Almost a week ago while I was at the gym, a machine collapsed when I sat on it and I violently hit it with the back of my head. Head concussion and a sprained neck. Doctor said I had to lay down as much as possible. While I start to use again the wonderful possibility to turn my head when I want to look at right, at left and even a bit up; I experience severe dizziness if I stay too long on my feet or sit for more than half an hour behind the computer.
Years ago while I was at work, my brain kind of blacked-out, it was burned out and the spiral to being highly active to not being able to look at pictures ( I don’t even talk about reading something), to not have a proper conversation without stuttering, to become nervous and exhausted when surrounded by crowd and/of noises began.
This experience helped me to realise that something was not healthy anymore in the way I was living and finally made me take the decision (after my sweet little brain went in fire a second time three years after the first time) to quit doing what I was doing and consecrate myself to an other journey, a photographic one. How, what, where were secondary questions; I just knew I had to follow my guts and live in harmony with the rhythm of my body, mind and soul.

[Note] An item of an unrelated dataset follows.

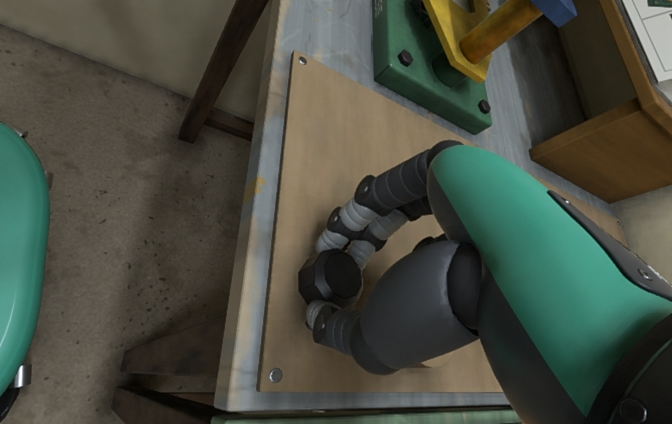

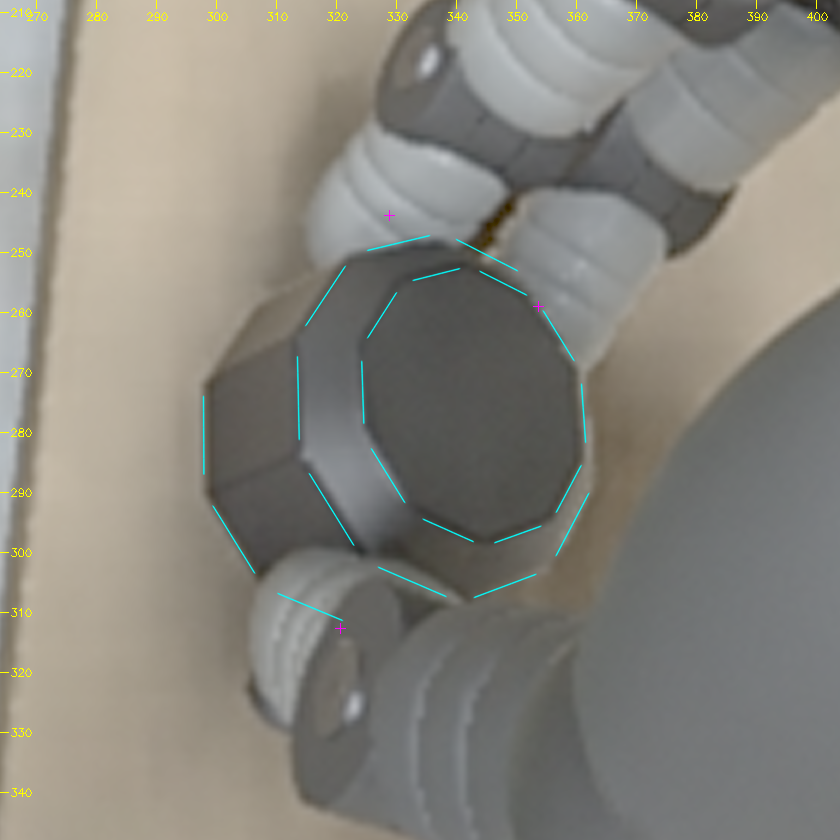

Having a life after two burn-out is not easy, it takes a lot of patience (with yourself but also from your close ones), self indulgence, the capacity to accept your own limits, to accept that what you want and wish do not necessarily match with what your body and brain can afford. Resilience and patience. Find your way; find my way, my own way to rise and shine. Last few months, my head has been boiling with new ideas, new projects, a lot of city trips and it felt good, it felt like everything came to the right place at the right moment.
But today, I did not rise and shine, today I felt lonely and stupid and useless. Today I realised and literally felt the long way I did from my first brain-fire until now. Being again so limited because of a bump on my head is hard, it makes all the little steps I made so fragile. Being constantly reminded by my body since a couple of days that I have to rest, that I have to lay and wait that it passes or being nauseous after reading three pages is a painful reminder of mountains I already climbed.
There was no sunshine in my day today.
Hope your day was joyful and creative.